May 26, 2022 / 2 minute read
CapEx Spending to Meet Customer Needs
As we’ve experienced in both our business and personal lives the past 18 months, supply chain constraints and shortages of both workers and materials have led to long lead times and uncertainty about when products get delivered to customers. It is not an easy problem to overcome, and companies are taking many different approaches to tackle it.
At our recent Investor Day, we shared that our positive economic performance these past three years has allowed us to reevaluate and expand our capital expenditures (CapEx). At both ADS and our subsidiary Infiltrator Water Technologies, this is helping us resolve some of these supply chain issues, which is having a positive impact on our customers and how quickly they receive our stormwater solutions.

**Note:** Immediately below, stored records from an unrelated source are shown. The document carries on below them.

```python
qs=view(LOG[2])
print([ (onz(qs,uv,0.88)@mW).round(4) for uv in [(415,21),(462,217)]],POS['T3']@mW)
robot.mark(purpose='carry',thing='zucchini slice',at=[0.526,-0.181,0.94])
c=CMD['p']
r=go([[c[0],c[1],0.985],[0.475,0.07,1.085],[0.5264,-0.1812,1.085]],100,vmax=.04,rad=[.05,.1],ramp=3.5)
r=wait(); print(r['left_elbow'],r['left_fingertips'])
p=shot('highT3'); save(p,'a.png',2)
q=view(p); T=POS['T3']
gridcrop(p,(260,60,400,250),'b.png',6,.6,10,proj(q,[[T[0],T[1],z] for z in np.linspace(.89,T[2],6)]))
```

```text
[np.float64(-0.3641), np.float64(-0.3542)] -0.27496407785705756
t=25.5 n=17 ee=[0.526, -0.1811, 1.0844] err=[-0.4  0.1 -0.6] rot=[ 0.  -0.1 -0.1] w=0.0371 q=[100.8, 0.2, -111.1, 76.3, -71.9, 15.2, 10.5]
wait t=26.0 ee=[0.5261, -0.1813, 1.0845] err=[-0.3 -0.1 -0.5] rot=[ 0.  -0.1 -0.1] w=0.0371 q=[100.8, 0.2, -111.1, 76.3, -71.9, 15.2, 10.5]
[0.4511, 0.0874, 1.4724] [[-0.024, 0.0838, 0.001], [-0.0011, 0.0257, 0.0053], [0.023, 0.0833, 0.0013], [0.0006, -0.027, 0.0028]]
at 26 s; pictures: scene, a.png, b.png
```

ADS is determined to be among the first to recover, increasing our ability to deliver for our customers.- Scott Barbour, President and CEO
What does that CapEx expansion look like? From a numbers perspective, ADS legacy capital expenditures were traditionally about $40 million each fiscal year. By contrast, we are on pace to hit nearly $80 million for fiscal year 2022. Combined with major investments at Infiltrator, we will double our total capital spend this fiscal year to $149 million.
Three quarters of that capital spend went to organic growth and supporting increased capacity because ADS is determined to be among the first to recover, increasing our ability to deliver for our customers.
That, of course, required we step up our pace of investment. Those investments often went into some pretty great equipment and machinery across many of our lines. For example:
- The Infiltrator campus in Westchester, Kentucky, is now home to both the world’s largest injection molding presses and compression molding machines, expanding our production capacity.
- Two new ADS lines were installed in our Sebring, Florida, plant to produce single-wall and N-12 pipe, with a goal of supporting our customers across the southeast region.
- A new auto-coiler in our Perry, Georgia, plant allows us to produce single-wall coils at increased rates, increasing productivity and improving plant safety.
When we make these “smart capital expenditures,” as Scott Cottrill, ADS EVP and CFO, calls them, we are able to stay ahead of surging demand. On top of this, by sourcing product from our Canadian plants into the northeastern U.S., and product from Mexico into Texas and the southwest region, we also reduced delivery times. In fact, we’ve reached pre-pandemic lead times in most U.S. markets.
The supply chain has been kind to no one recently, and that is a major focus for ADS as we bring lead times down to what customers are accustomed to. We’ve pivoted to invest capital in new ways that allow us to serve our customers, and in turn, grow our business. And we have the financial strength to invest in the future.